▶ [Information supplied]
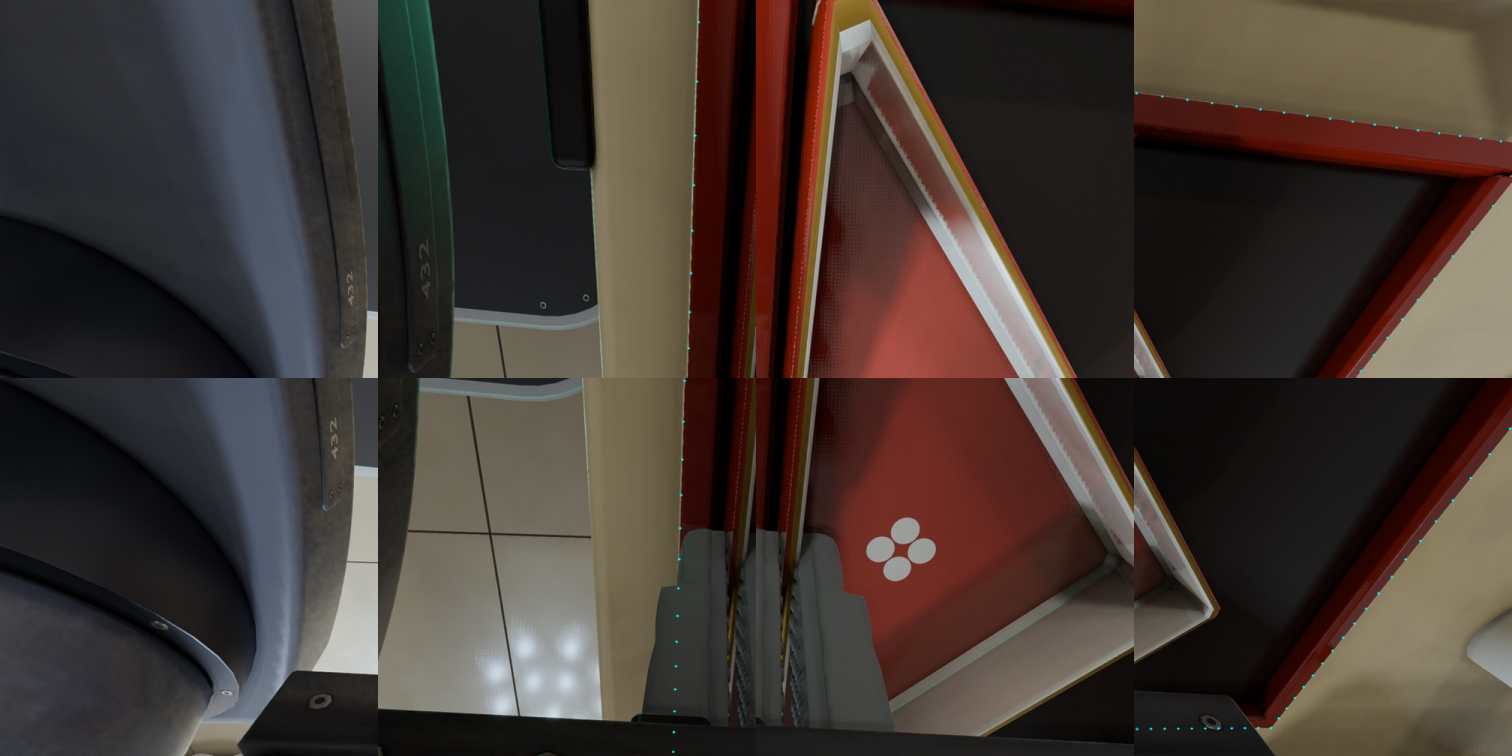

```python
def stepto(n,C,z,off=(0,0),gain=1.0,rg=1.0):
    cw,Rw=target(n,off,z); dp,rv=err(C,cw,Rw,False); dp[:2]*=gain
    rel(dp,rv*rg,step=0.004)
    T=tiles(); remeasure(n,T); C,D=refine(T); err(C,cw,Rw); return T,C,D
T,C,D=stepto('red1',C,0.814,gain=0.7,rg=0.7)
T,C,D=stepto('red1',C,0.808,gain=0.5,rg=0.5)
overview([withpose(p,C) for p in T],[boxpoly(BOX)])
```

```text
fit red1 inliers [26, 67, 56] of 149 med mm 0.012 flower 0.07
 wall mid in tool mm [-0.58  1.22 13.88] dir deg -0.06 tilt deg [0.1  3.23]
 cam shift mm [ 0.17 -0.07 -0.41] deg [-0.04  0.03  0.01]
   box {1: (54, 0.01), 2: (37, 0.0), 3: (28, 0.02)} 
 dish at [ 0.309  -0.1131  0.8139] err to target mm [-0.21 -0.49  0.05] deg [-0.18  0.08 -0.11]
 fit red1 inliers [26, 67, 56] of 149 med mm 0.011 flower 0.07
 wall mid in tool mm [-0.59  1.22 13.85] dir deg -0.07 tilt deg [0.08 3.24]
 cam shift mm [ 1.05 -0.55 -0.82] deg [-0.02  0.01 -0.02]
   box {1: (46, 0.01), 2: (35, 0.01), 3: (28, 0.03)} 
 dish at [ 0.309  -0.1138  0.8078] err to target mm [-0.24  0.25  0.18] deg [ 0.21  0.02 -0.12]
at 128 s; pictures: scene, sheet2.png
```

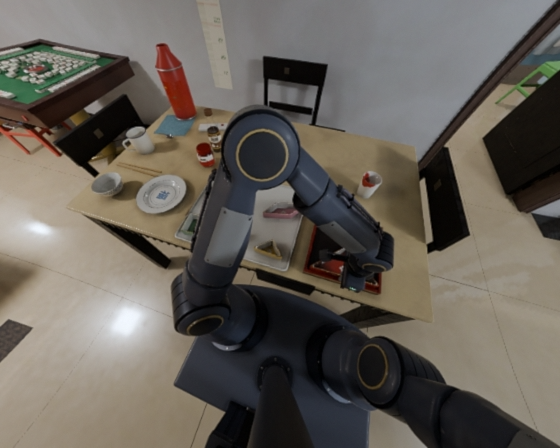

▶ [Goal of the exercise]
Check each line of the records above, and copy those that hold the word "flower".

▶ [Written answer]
fit red1 inliers [26, 67, 56] of 149 med mm 0.012 flower 0.07
 fit red1 inliers [26, 67, 56] of 149 med mm 0.011 flower 0.07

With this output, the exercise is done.